И все же я чувствую себя найденышем, которого подобрали между мощных опор Эйфелевой башни, чтобы доставить на пляс де ля Конкорд и снова бросить у чьей-то двери. Place de la Concorde, au fond, la Tour Eiffel… Эйфелева башня удаляется все дальше, и, наконец, детским глазам открывается северный городок. Я никогда не чувствовала себя в родном городке так уютно, как в Париже… Рассказывают, что моряки порою сходят на берег в далекой гавани и наотрез отказываются плыть дальше, потому что именно здесь они нашли утраченное чувство родного дома.

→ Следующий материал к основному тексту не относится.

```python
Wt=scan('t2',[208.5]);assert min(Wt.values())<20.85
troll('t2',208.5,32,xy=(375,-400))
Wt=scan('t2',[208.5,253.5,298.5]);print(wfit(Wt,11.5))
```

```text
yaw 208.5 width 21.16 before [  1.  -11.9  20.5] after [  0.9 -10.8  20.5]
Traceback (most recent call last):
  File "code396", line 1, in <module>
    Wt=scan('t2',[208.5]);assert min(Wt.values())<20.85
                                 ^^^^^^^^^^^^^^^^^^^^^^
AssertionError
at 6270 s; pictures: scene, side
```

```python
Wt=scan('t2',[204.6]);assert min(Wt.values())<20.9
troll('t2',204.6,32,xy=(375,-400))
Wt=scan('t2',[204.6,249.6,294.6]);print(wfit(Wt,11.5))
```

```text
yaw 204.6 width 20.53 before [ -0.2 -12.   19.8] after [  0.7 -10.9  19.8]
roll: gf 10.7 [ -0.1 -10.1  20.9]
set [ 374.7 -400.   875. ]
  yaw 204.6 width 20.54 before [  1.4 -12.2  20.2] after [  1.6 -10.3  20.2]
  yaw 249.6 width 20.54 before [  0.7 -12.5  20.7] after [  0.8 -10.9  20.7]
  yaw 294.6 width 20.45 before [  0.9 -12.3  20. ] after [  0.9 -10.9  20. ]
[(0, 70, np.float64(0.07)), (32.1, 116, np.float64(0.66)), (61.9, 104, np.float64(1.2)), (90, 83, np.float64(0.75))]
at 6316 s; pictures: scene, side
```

Маршруты перелетных птиц до сих пор остаются загадкой. Странное поведение людей и вовсе не изучается. Птицы вольны преодолевать границы и расширять понятие дома. Странствующих искателей родного дома порою сторонятся, как прокаженных.
Я знаю, что никогда не скажу матери о том, что чувствую себя найденышем. Ни матери, ни родине. Почему я не могу всех их любить в Париже? С каким вдохновением показала бы я Андрусу свои любимые тропы в этом городе! И в первую очередь — Place de la Concorde, au fond, la Tour Eiffel.
Я еду из дому домой.
Лечу. Я не могу не летать. И, подобно перелетной птице, я не могу перестроить свое ощущение дома в стены, крепости, колючую проволоку, высящиеся до небес пограничные заставы.